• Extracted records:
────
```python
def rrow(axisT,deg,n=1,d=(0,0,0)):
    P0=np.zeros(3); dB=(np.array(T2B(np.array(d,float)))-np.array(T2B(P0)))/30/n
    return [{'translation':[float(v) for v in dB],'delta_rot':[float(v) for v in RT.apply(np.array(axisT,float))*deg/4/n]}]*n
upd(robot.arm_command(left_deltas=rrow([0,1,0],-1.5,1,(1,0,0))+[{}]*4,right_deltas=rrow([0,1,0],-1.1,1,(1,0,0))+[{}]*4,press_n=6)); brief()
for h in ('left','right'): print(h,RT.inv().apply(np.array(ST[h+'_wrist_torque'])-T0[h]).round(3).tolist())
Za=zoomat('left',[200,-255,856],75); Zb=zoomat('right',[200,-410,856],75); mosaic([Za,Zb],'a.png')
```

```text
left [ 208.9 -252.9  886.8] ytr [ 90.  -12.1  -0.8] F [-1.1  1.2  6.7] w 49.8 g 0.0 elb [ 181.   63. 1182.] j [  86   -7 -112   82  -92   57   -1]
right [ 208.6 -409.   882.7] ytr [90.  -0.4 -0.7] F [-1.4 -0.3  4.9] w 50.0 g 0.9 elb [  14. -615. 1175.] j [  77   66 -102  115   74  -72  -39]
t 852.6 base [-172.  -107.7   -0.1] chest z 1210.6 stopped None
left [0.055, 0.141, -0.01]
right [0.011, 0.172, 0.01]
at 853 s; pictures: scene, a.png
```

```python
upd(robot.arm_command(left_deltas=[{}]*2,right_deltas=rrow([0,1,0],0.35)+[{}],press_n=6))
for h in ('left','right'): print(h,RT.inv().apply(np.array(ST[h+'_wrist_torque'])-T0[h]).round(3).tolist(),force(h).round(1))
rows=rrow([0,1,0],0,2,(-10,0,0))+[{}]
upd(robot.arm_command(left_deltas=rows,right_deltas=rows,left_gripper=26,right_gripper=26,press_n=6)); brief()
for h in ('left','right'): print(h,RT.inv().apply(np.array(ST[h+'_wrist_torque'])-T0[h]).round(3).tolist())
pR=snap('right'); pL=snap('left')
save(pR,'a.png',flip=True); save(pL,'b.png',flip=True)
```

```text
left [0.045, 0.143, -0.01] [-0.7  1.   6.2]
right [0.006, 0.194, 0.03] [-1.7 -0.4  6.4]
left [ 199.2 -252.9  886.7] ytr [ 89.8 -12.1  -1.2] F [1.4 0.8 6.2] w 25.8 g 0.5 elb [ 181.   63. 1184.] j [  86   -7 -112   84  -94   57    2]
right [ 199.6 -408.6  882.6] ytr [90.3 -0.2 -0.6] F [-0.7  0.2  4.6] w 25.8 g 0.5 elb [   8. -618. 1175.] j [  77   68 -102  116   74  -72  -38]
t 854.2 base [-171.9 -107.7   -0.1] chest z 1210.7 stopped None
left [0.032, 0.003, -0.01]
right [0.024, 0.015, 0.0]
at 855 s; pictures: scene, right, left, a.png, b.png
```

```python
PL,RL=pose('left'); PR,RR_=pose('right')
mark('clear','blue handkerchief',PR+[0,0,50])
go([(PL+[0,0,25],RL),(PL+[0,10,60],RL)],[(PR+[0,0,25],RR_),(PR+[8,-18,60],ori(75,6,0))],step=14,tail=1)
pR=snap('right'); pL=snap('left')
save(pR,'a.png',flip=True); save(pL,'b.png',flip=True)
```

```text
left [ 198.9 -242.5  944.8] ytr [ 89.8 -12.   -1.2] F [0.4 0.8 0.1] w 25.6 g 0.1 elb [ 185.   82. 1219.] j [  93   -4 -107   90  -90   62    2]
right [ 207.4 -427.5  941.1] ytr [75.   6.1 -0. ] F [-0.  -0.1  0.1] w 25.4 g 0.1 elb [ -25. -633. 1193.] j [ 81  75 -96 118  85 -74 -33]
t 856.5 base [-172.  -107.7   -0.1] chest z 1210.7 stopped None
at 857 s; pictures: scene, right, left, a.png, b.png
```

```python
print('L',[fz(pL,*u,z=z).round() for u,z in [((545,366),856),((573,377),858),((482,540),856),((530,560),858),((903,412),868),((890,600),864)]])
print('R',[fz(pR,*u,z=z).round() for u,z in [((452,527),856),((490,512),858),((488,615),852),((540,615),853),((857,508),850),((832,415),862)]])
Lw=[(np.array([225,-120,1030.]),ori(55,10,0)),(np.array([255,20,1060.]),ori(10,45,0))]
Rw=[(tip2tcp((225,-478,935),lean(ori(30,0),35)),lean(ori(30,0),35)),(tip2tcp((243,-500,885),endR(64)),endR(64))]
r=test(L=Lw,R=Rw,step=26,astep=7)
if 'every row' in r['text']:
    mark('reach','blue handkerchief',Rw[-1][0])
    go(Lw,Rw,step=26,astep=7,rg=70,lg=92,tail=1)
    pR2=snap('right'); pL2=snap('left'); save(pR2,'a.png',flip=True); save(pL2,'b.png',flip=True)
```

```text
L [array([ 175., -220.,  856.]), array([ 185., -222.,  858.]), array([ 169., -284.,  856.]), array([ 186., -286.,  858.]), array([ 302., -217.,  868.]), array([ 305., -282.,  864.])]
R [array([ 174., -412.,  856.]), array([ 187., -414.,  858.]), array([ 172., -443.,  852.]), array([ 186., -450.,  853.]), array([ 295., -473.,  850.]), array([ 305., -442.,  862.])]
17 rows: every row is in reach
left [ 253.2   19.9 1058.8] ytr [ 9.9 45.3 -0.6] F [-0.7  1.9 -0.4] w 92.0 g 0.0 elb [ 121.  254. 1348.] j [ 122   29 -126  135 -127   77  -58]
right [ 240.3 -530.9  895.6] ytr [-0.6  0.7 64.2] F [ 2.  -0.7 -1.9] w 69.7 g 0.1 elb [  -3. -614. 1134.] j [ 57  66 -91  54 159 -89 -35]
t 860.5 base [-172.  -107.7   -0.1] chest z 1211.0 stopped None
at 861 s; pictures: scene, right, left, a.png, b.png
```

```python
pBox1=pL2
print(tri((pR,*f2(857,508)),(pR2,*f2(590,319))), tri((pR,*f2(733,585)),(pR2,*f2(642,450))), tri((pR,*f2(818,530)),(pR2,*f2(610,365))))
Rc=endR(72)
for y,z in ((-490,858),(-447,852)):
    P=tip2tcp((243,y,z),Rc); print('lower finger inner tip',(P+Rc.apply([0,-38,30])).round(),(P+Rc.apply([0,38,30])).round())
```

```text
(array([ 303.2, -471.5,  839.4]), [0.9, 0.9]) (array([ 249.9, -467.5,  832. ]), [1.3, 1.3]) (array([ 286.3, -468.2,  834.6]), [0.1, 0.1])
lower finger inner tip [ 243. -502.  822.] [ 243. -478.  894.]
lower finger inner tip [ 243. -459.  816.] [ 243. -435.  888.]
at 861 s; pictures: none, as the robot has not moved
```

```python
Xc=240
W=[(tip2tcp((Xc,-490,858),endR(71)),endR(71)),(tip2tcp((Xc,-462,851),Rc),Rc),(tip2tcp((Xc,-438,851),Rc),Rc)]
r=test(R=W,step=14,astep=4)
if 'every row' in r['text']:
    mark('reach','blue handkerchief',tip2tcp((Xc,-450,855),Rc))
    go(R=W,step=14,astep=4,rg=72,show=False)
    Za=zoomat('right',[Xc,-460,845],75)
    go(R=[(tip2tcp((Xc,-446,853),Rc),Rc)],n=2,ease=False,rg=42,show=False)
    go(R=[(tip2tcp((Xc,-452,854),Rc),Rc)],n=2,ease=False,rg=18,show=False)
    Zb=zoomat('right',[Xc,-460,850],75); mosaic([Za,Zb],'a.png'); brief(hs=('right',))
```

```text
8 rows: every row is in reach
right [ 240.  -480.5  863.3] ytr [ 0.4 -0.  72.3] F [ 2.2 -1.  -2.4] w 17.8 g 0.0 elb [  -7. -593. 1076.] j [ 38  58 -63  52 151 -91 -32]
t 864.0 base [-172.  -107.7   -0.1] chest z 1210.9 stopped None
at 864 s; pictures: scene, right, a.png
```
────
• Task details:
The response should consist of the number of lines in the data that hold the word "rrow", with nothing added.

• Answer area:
4